With his London agent there was a little difficulty in 1771, and
Washington objected to a letter received "because there is one paragraph
in particular in it ... which appears to me to contain an implication of
my having deviated from the truth." A more general charge was Charles
Lee's: "I aver that his Excellencies letter was from beginning to the end
a most abominable lie."
As a ruse de guerre Washington drew up for a spy in 1779 a series of
false statements as to the position and number of his army for him to
report to the British.

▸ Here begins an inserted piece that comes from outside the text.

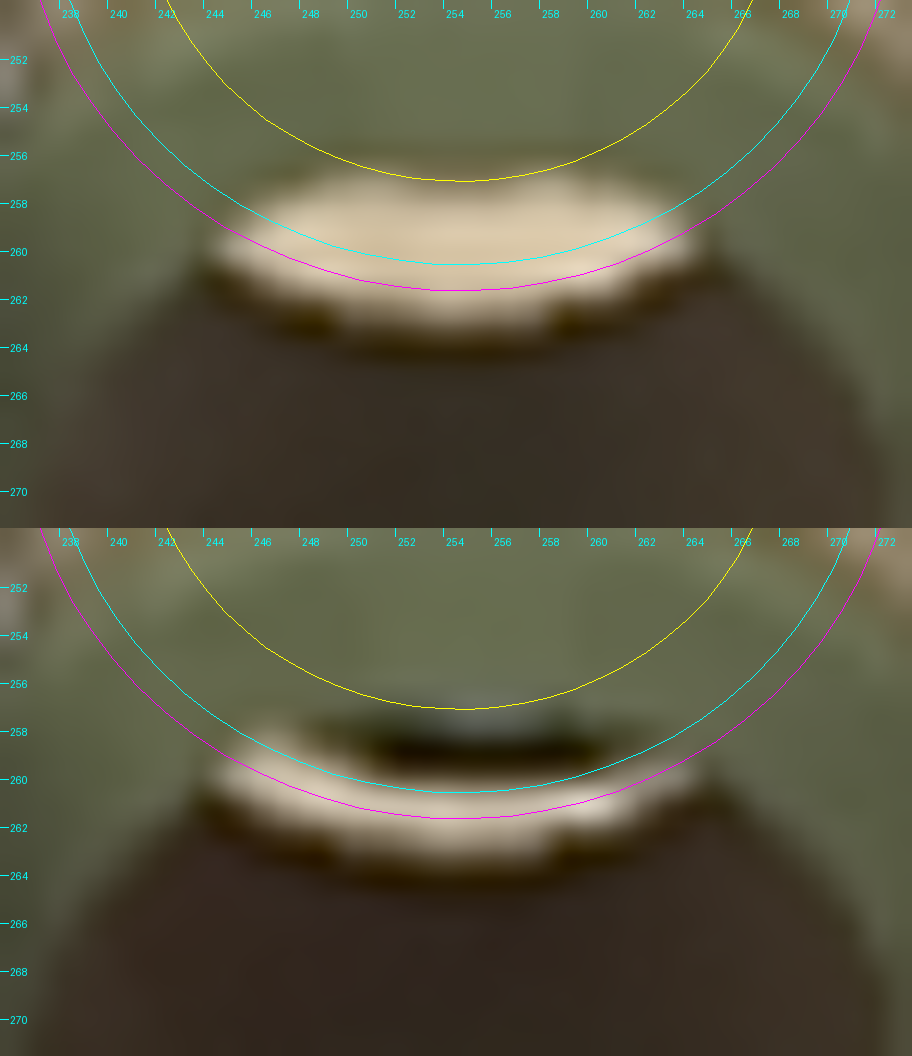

And in preparation for the campaign of 1781 "much
trouble was taken and finesse used to misguide and bewilder Sir Henry
Clinton by making a deceptive provision of ovens, forage and boats in his
neighborhood." "Nor were less pains taken to deceive our own army," and
even "the highest military as well as civil officers" were deceived at
this time, not merely that the secret should not leak out, but also "for
the important purpose of inducing the eastern and middle states to make
greater exertions."
When travelling through the South in 1791, Washington entered in his
diary, "Having suffered very much by the dust yesterday--and finding that
parties of Horse, & a number of other Gentlemen were intending to attend
me part of the way to-day, I caused their enquiries respecting the time of
my setting out, to be answered that, I should endeavor to do it before
eight o'clock; but I did it a little after five, by which means I avoided
the inconveniences above mentioned."
Weld, in his "Travels in America," published that "General Washington told
me that he never was so much annoyed by the mosquitos in any part of
America as in Skenesborough, for that they used to bite through the
thickest boot." When this anecdote appeared in print, good old Dr. Dwight,
shocked at the taradiddle, and fearing its evil influence on Washington's
fame, spoiled the joke by explaining in a book that "a gentleman of
great respectability, who was present when General Washington made the
observation referred to, told me that he said, when describing those
mosquitoes to Mr. Weld, that they 'bit through his stockings above the
boots.'" Whoever invented the explanation should also have evolved a type
of boots other than those worn by Washington, for unfortunately for the
story Washington's military boots went above his "small clothes," giving
not even an inch of stocking for either mosquito or explanation. In 1786,
Washington declared that "I do not recollect that in the course of my
life, I ever forfeited my word, or broke a promise made to any one," and
at another time he wrote, "I never say any thing of a Man that I have the
smallest scruple of saying to him."
From 1749 till 1784, and from 1789 till 1797, or a period of forty years,
Washington filled offices of one kind or another, and when he died he
still held a commission. Thus, excluding his boyhood, there were but seven
years of his life in which he was not engaged in the public service. Even
after his retirement from the Presidency he served on a grand jury, and
before this he had several times acted as petit juror. In another way he
was a good citizen, for when at Mount Vernon he invariably attended the
election, rain or shine, though it was a ride of ten miles to the polling
town.
Both his enemies and his friends bore evidence to his honesty. Jefferson
said, "his integrity was most pure, his justice the most inflexible I have
ever known, no motives of interest or consanguinity or friendship or
hatred, being able to bias his decision. He was indeed in every sense of
the words, a wise, a good, and a great man." Pickering wrote that "to the
excellency of his virtues I am not disposed to set any limits. All his
views were upright, all his actions just" Hamilton asserted that "the
General is a very honest Man;" and Tilghman spoke of him as "the honestest
man that I believe ever adorned human nature."